5. Page 78 of Ron Belling's 'Military Aviation in South Africa' re the colour scheme of Corsair 6C - JT324 which "clearly illustrates the contrast in colours when US-built aircraft were finished in approximate BS equivalents. The top surfaces are Olive Drab and Sea Gray and the undersurfaces Sky."
6. Part Three of Ian K Baker's 'The History and Development of Olive Drab and Other Camouflage Finishes', specifically the sections entitled 'Sky or Light Grey?' and 'Olive Drab with Sea Gray'.
7. Nowhere, in any primary source AM, BPC, RAE or RAF documentation, or in the colour notes recorded by contemporaneous eyewitnesses like Ian D Huntley and M J F Bowyer, are there references to "light grey" undersurfaces on US export aircraft intended for the RAF or FAA.
AFAIK there was no requirement for the Temperate Sea Scheme to use "light grey" as an undersurface colour and there is no documentary evidence (?) to suggest why Corsair aircraft should have been manufactured with light grey paint applied to the undersurfaces instead of the Sky/Duck Egg colour.
What seems to have happened is that some US modellers may have become confused over the Temperate Sea and Day Fighter schemes, assuming that the Medium Sea Grey undersurfaces of the latter were required for Corsairs, especially as the upper surface colours appear to be the equivalent to Dark Green and Ocean Grey.
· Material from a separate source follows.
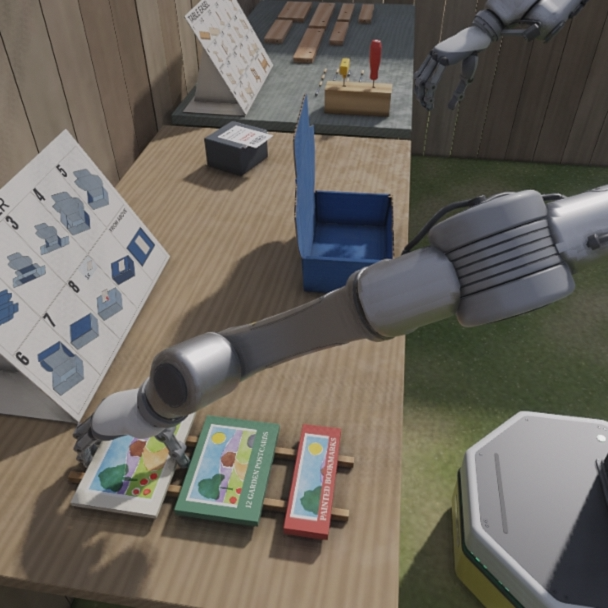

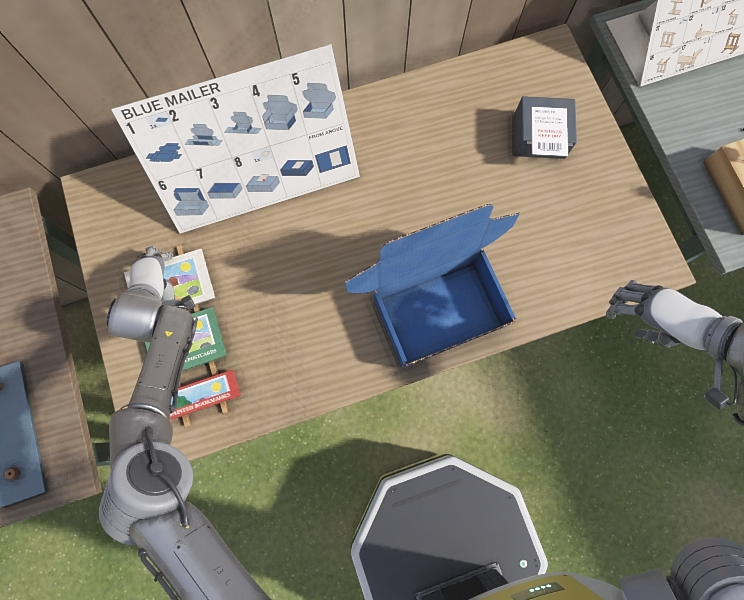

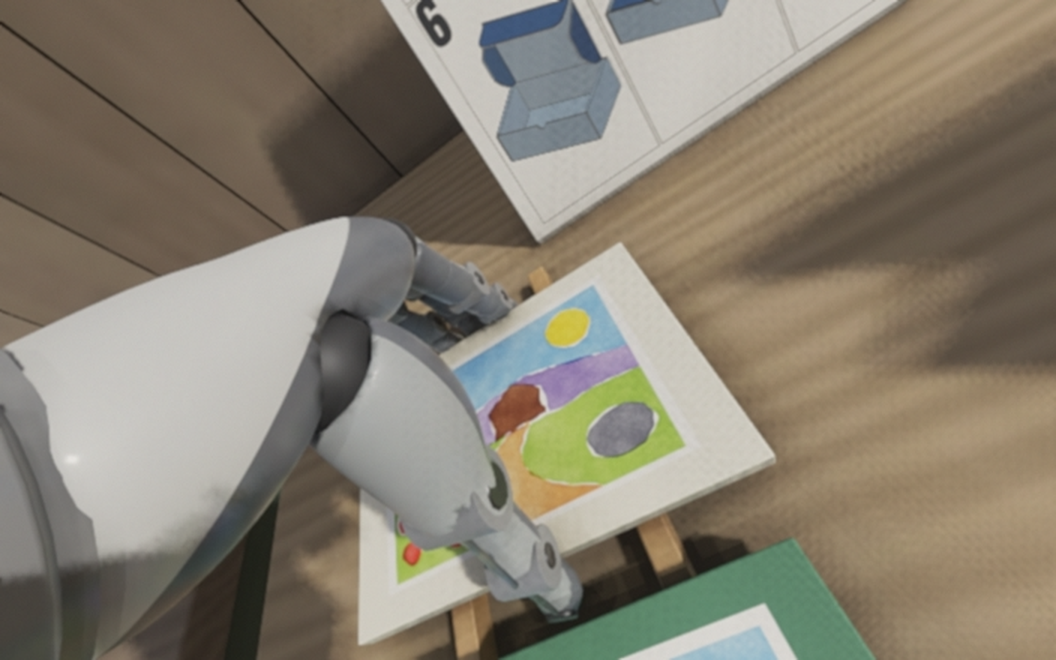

But this is also part of a general trend to promote a light grey undersurface colour for many US export RAF & FAA types, apparently with little evidence to support it.
So we are being asked to ignore all the cumulative, holistic evidence summarised here, abandoning the principle of Occam's Razor in the process, in favour of an individual and subjective visual perception which results from a commercial software paint programme auto-correct of a digital image posted on the internet? What I think you might ask yourself is why should light grey have been applied when the requirement was for Sky and Sky paint was included in the ANA chart and list?
Last edited by Nicholas; 28th January 2009 at 13:28.